Настя кивнула. Егор при этом молчал.
– А чего он тебе сделал, следователь этот?
– Долгая история, – Насте не хотелось сейчас рассказывать о том, что сделал с ней Слизняк.
– Да-а-а-а, – Мирон почесал затылок. Присел на кровати рядом с Егором: – И что мне теперь с вами делать?
– Я осмотрела его, – сказала Настя. – Переломов нет. Есть вывихи и смещения. Я врач. Всё сделаю.
– Хо-ро-шо, – по слогам произнёс Мирон. – Я сейчас вернусь.
Вернулся с листовкой, стал читать:
– Внимание! Розыск! Разыскивается Ермакова Ирина Михайловна, 1896 года рождения. Студентка медицинских курсов. Штатный врач госпиталя номер шесть. Место жительства неизвестно. Рост примерно 170–175 см, волосы…
Мирон вздохнул. Отложил листовку.
– Не буду её вешать. Сам пусть организовывает. Скажу, что повесил, да сорвал кто-то.
А вас надо куда-то отвезти. Только куда? Везде будут сейчас проверять.
Задали вы мне задачу. Одно радует, что Сашка на две недели уедет в столицу. А вот когда вернётся, вас тут быть не должно. Могу в Сибирь отправить к Катькиному отцу. Жив, чертяка… Ему всё нипочём! Не стареет, не молодеет. В одной поре остался и не меняется.
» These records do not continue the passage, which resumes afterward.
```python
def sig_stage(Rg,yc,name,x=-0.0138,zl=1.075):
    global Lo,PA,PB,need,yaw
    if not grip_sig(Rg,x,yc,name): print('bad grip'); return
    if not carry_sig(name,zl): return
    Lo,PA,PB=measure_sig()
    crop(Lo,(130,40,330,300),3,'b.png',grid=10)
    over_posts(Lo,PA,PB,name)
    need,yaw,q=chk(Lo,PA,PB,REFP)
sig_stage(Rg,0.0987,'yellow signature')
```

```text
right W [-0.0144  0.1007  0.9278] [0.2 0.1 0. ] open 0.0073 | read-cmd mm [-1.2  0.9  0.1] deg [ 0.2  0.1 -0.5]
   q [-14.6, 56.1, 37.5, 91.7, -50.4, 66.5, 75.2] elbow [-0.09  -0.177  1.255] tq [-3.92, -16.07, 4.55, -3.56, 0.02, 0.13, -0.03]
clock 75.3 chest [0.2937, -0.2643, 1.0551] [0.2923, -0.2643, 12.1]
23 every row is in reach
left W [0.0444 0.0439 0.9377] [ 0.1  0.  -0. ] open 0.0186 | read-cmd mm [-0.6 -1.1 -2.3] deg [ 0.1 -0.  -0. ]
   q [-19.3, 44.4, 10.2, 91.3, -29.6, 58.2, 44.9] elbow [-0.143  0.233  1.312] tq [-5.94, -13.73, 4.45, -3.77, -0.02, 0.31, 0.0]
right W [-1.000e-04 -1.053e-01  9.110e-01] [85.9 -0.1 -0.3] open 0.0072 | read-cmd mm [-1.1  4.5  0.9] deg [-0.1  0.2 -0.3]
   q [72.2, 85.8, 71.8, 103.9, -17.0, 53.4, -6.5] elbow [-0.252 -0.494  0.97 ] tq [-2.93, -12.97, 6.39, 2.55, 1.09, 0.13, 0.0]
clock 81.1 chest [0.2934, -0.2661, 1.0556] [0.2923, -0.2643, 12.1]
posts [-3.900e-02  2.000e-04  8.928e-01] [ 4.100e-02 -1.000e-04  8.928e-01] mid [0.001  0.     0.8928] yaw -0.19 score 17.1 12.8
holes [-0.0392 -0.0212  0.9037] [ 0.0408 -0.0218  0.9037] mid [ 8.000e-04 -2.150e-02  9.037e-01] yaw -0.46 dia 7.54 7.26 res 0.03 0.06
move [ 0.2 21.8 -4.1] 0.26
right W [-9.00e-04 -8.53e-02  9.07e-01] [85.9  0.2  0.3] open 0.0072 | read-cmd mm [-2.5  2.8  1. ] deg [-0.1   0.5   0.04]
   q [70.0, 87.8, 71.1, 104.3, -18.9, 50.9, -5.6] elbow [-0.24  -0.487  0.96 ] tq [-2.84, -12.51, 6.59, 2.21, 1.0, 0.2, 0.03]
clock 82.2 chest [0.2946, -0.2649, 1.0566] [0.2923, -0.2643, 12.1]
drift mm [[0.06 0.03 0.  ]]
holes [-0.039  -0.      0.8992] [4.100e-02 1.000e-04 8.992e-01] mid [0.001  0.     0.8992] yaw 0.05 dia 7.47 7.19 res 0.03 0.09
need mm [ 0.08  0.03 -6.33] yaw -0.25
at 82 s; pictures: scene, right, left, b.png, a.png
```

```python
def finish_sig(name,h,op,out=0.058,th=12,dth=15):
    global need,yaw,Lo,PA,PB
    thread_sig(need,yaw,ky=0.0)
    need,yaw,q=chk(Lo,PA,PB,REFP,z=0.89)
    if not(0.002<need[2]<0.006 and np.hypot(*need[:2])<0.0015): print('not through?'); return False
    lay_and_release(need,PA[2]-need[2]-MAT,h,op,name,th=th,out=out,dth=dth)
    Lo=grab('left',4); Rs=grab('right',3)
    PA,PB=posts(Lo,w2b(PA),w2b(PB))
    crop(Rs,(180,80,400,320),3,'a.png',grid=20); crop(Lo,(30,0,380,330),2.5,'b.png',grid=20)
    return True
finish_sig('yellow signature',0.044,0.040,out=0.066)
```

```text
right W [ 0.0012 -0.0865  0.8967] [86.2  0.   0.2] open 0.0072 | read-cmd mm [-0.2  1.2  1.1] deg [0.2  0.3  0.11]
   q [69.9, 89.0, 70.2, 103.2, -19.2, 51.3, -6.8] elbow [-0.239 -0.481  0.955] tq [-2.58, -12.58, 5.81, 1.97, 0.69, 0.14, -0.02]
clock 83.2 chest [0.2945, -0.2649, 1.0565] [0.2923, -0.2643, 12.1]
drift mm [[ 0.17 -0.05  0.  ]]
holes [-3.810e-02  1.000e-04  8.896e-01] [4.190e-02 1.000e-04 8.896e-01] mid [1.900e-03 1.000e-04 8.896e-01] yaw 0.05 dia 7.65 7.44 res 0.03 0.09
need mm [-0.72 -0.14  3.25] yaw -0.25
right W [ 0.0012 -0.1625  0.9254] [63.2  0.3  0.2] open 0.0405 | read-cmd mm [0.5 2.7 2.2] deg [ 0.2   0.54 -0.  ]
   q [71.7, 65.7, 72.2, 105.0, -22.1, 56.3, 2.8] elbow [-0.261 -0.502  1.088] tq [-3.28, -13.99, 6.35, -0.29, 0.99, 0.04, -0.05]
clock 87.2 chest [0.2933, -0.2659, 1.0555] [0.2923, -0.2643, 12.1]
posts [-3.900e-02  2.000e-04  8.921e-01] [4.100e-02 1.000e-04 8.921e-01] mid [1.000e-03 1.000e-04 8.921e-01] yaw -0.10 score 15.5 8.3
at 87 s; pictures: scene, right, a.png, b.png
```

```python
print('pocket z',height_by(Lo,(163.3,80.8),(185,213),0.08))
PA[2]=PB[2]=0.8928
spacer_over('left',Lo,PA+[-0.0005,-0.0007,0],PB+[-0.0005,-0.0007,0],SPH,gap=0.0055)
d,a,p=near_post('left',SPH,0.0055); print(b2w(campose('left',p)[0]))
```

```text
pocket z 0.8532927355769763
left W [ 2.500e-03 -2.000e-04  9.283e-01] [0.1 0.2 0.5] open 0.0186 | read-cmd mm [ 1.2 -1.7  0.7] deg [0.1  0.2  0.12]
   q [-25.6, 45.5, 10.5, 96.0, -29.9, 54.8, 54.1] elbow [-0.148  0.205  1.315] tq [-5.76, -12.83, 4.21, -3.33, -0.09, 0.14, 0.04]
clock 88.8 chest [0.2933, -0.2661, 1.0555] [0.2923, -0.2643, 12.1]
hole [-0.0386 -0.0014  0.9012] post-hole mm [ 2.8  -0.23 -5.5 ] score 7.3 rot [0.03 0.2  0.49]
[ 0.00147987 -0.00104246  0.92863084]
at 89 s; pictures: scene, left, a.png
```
Ведьмак.
Там вас точно никто не найдёт.
Только вот мне надобно отпуск взять. Скажу, что заболели родители.
Мирон ушёл.
– Настя, – произнёс Егор, – что же ты наделала, родная моя?
– Что? Стыдно? – Настя взорвалась. – Стыдно преступнице в глаза смотреть? Так я могу и уйти. Он тебя не бил, не мучил. А я его только увидела, всё тело заболело. У него взгляд такой, что можно сгореть дотла. Вот я и сгорела, Егор. Туда ему и дорога. Мне осталось только вслед за ним уйти.